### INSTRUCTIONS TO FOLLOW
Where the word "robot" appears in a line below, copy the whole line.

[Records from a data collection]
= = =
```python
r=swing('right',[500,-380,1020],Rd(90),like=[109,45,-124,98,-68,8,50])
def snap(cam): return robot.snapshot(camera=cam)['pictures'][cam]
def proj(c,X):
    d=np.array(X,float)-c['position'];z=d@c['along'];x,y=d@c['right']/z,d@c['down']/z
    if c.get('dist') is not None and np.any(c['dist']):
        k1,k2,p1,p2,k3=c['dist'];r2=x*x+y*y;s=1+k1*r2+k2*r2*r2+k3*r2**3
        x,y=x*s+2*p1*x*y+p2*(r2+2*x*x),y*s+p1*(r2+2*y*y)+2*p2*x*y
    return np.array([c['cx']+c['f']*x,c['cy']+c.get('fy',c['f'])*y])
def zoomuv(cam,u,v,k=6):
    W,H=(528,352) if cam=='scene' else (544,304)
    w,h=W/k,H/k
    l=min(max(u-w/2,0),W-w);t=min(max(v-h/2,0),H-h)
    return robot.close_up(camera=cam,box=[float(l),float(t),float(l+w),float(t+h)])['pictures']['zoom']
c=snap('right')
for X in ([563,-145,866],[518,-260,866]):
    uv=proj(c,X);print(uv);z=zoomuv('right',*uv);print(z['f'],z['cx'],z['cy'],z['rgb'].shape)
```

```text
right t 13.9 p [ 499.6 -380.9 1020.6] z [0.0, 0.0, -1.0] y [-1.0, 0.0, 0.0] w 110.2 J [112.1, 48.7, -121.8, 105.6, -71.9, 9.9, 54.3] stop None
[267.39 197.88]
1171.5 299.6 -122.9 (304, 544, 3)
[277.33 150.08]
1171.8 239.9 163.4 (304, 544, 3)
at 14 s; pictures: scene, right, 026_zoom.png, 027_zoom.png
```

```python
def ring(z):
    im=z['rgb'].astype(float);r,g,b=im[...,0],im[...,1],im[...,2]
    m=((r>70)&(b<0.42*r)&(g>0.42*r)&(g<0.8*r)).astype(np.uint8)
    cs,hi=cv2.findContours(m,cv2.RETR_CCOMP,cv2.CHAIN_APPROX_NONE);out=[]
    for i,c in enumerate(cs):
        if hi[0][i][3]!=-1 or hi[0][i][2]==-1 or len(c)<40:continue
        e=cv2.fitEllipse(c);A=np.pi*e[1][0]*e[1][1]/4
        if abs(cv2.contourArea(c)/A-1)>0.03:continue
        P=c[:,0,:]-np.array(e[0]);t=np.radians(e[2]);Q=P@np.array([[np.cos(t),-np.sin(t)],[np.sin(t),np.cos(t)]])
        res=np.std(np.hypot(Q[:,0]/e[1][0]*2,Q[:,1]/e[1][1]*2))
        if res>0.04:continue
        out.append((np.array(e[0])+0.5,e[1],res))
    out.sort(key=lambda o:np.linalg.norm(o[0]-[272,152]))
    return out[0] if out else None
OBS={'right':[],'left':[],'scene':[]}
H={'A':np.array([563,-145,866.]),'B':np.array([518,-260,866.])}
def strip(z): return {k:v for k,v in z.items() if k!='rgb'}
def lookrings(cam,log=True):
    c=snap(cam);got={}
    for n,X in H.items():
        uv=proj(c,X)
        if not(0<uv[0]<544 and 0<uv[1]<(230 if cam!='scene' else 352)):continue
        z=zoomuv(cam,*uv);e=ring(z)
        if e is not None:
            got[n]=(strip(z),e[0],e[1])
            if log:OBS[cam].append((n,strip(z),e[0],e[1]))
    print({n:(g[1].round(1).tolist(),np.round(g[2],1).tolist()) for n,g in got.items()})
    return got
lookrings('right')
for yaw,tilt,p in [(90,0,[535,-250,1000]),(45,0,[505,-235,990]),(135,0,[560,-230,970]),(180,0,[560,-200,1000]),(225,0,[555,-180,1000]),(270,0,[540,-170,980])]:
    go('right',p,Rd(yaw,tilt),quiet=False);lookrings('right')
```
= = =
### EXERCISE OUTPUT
def snap(cam): return robot.snapshot(camera=cam)['pictures'][cam]
    return robot.close_up(camera=cam,box=[float(l),float(t),float(l+w),float(t+h)])['pictures']['zoom']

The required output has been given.